The real effective exchange rate (REER) is the weighted average of a country’s currency in relation to an index or basket of other major currencies.

The chart compares the naira to oil currencies from the Colombian Peso to the Kuwaiti Dinar.

A score above 100 means the currency is overvalued, with the naira leading the pack with a score of around 130.

That’s even more overvalued than the Saudi Arabian Riyal, despite the oil giant having more favourable conditions to maintain an overvalued currency than Nigeria.

Saudi has $500 billion in its external reserves, almost 14 times more than what Nigeria has, and its breakeven oil price is in single digits compared to Nigeria’s double digits, which means it can cope better in a world of depressed oil prices than most countries.

Investors say Nigeria is ill-equipped to carry on with an over valued currency at a time when oil prices have tumbled and racing towards $20 per barrel as fears of a global recession over the Coronavirus pandemic envelopes the market.

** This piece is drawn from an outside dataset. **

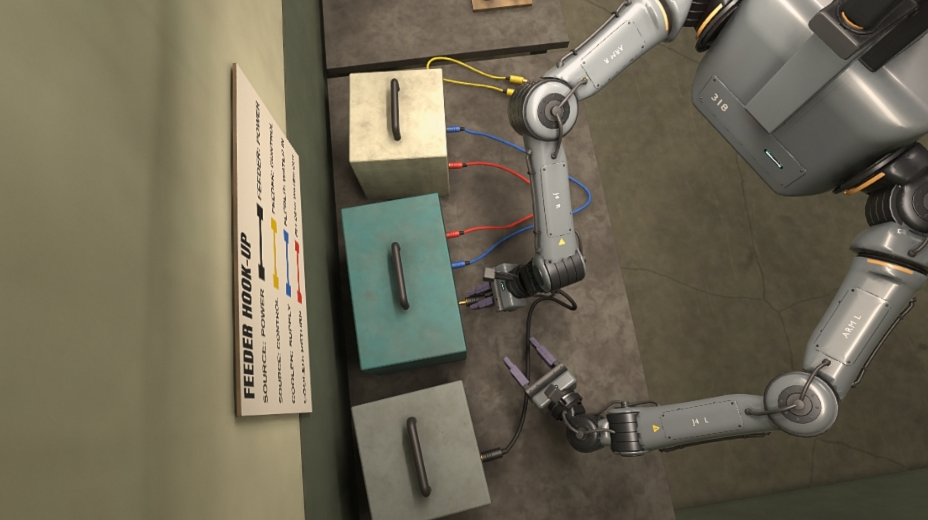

Brent crude, the international benchmark, touched $28 per barrel as at 8:23 am Wednesday, according to Bloomberg data.

A sustained naira defence is also complicated by the nation’s fast depleting external reserves which at $36 billion is down more than 20 percent from its last peak.

“The fundamentals are not on the side of the naira and it’s as simple as that,” one money manager said.

The CBN has a contrary view, saying last week that “market fundamentals do not support a naira devaluation at this time.”